Seared Salmon with Roasted Broccoli and Garlic Mash

This is an example of a meal that Solin would create to include in your personalized meal plan.

Seared Salmon with Roasted Broccoli and Garlic Mash

YOUR SOLIN GENERATED RECIPE

Seared Salmon with Roasted Broccoli and Garlic Mash

Enjoy a vibrant plate featuring perfectly seared salmon, complemented by tender roasted broccoli and a creamy garlic-infused cauliflower mash with a touch of quinoa.

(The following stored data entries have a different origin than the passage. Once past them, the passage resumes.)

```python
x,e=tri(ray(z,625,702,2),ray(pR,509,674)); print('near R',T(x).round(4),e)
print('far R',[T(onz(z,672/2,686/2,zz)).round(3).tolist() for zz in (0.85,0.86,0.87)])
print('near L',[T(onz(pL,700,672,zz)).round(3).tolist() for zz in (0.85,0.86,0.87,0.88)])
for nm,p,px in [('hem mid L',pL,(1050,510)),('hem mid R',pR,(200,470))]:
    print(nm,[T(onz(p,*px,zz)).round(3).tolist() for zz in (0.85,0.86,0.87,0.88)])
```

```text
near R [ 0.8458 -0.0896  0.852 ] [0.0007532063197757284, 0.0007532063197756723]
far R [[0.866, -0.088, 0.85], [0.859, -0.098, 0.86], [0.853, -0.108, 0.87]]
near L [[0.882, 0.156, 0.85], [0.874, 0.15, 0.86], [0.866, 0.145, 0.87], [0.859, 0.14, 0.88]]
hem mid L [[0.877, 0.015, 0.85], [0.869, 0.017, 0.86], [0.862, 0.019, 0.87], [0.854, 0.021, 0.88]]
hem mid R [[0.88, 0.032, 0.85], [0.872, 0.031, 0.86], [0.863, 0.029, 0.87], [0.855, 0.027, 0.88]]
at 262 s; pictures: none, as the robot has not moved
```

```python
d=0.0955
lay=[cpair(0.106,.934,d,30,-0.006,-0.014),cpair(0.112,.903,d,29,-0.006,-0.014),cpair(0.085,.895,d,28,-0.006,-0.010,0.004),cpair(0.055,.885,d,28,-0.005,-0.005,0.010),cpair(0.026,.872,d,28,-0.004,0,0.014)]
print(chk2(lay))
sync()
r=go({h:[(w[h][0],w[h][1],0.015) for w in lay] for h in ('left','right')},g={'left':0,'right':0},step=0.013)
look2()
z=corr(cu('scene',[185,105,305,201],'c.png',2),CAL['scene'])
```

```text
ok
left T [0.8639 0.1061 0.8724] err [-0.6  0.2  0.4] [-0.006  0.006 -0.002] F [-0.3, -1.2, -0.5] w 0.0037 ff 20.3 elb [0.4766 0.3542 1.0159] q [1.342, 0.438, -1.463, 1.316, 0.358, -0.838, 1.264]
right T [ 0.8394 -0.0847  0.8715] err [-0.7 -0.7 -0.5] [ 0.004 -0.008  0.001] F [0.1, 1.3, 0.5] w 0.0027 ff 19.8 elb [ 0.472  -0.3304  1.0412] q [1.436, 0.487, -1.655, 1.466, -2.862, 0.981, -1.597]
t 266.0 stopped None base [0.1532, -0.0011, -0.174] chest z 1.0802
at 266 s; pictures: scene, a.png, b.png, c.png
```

Every bite combines savory richness with fresh, crisp vegetables and aromatic herbs, creating a balanced meal that's as appealing on the plate as it is to your fitness goals.

NUTRITION

459kcal
Protein
45.2g
Fat
28.8g
Carbs
19g

SERVINGS

1 serving

INGREDIENTS

6 oz Salmon Fillet

1/2 cup chopped Broccoli

1/2 tsp Olive Oil (for broccoli)

1 cup Cauliflower

1 tsp Olive Oil (for mash)

1/2 tbsp Olive Oil (drizzle for salmon)

1/4 cup Cooked Quinoa

1 Garlic Clove

Salt and Pepper to taste

PREPARATION

  • 1

    Preheat your oven to 425°F. Toss the chopped broccoli with 1/2 teaspoon olive oil, a pinch of salt and pepper, and spread on a baking sheet. Roast for about 12-15 minutes until tender and slightly charred.

  • 2

    Meanwhile, bring a small pot of water to a boil and steam the cauliflower florets (or cook in a small amount of water) until very tender, about 8-10 minutes. Once tender, blend or mash the cauliflower with a garlic clove, 1 teaspoon olive oil, salt, and pepper until smooth.

  • 3

    Lightly pat the salmon dry. Season with salt and pepper. Heat a non-stick pan over medium-high heat. Add the salmon and sear each side for about 3-4 minutes until a golden crust forms. In the last minute, drizzle 1/2 tablespoon olive oil over the salmon for extra flavor.

  • 4

    Warm the 1/4 cup of cooked quinoa according to package instructions if needed.

  • 5

    Plate the seared salmon alongside the roasted broccoli, a serving of garlic cauliflower mash, and a small portion of quinoa. Serve immediately and enjoy your balanced, nutritious dinner.